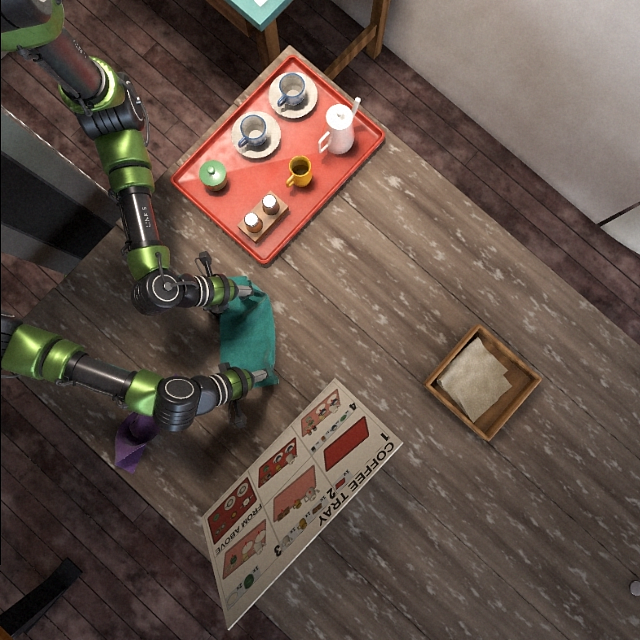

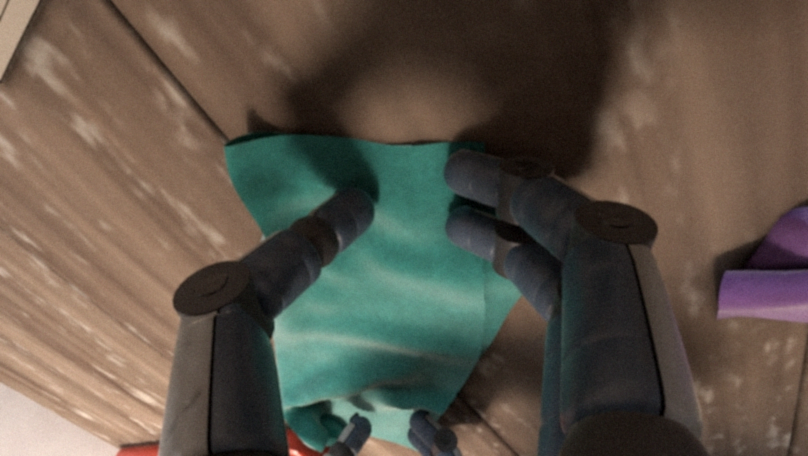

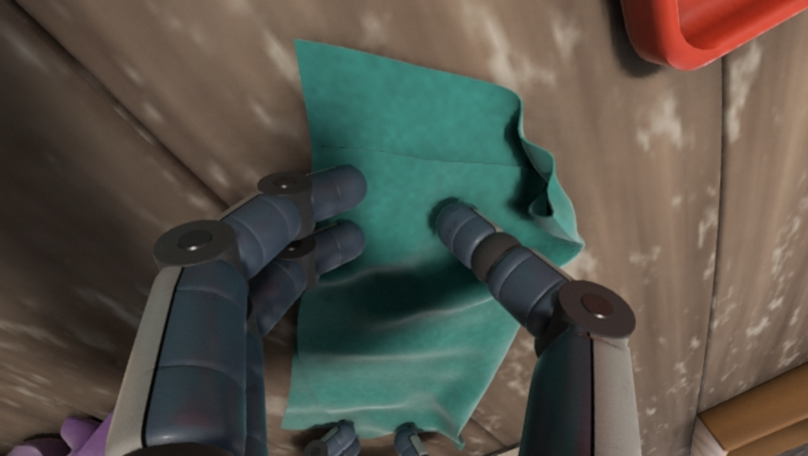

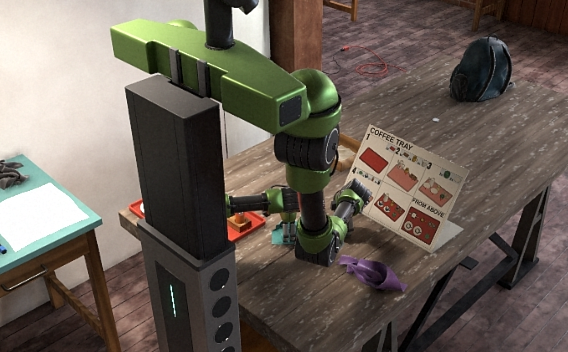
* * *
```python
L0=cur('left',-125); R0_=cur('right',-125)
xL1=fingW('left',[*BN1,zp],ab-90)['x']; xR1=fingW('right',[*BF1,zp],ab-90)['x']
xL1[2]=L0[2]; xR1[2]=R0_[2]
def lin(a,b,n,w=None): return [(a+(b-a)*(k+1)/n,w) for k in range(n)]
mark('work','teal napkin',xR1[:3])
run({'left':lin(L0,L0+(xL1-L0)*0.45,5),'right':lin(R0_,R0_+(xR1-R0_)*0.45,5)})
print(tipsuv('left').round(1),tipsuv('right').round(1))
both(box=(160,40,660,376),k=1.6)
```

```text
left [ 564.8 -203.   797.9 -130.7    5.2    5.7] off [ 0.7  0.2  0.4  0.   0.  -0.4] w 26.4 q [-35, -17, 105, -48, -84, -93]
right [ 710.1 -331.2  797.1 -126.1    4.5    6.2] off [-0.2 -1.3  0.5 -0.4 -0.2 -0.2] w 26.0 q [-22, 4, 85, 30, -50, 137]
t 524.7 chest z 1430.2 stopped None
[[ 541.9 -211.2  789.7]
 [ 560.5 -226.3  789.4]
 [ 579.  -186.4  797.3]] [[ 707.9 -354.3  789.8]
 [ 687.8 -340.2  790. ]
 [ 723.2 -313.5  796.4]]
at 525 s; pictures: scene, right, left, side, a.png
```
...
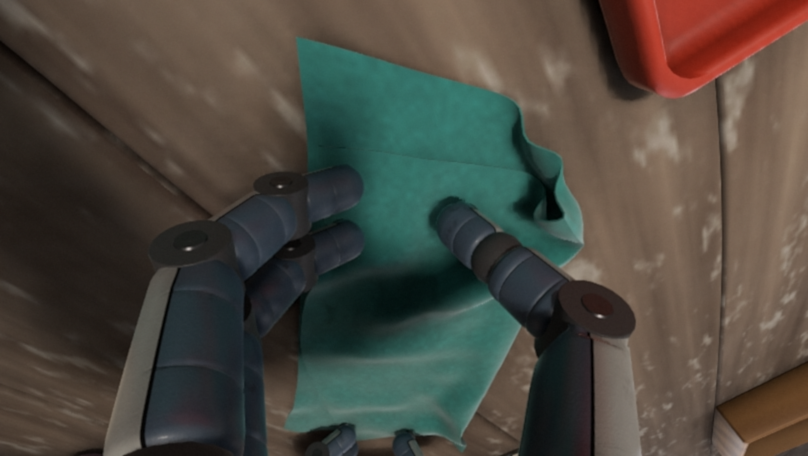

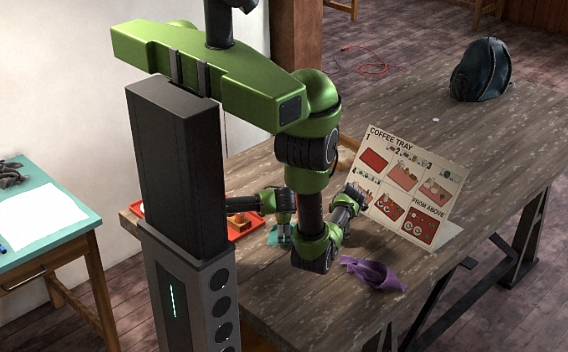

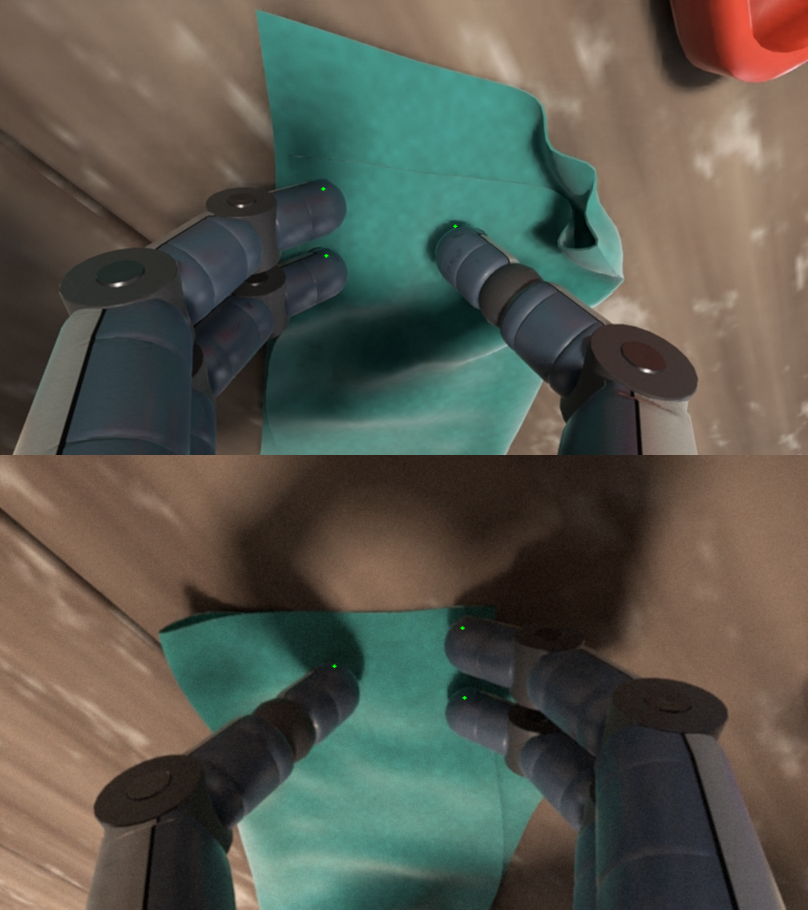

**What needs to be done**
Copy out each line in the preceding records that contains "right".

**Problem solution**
L0=cur('left',-125); R0_=cur('right',-125)
xL1=fingW('left',[*BN1,zp],ab-90)['x']; xR1=fingW('right',[*BF1,zp],ab-90)['x']
run({'left':lin(L0,L0+(xL1-L0)*0.45,5),'right':lin(R0_,R0_+(xR1-R0_)*0.45,5)})
print(tipsuv('left').round(1),tipsuv('right').round(1))
right [ 710.1 -331.2  797.1 -126.1    4.5    6.2] off [-0.2 -1.3  0.5 -0.4 -0.2 -0.2] w 26.0 q [-22, 4, 85, 30, -50, 137]
at 525 s; pictures: scene, right, left, side, a.png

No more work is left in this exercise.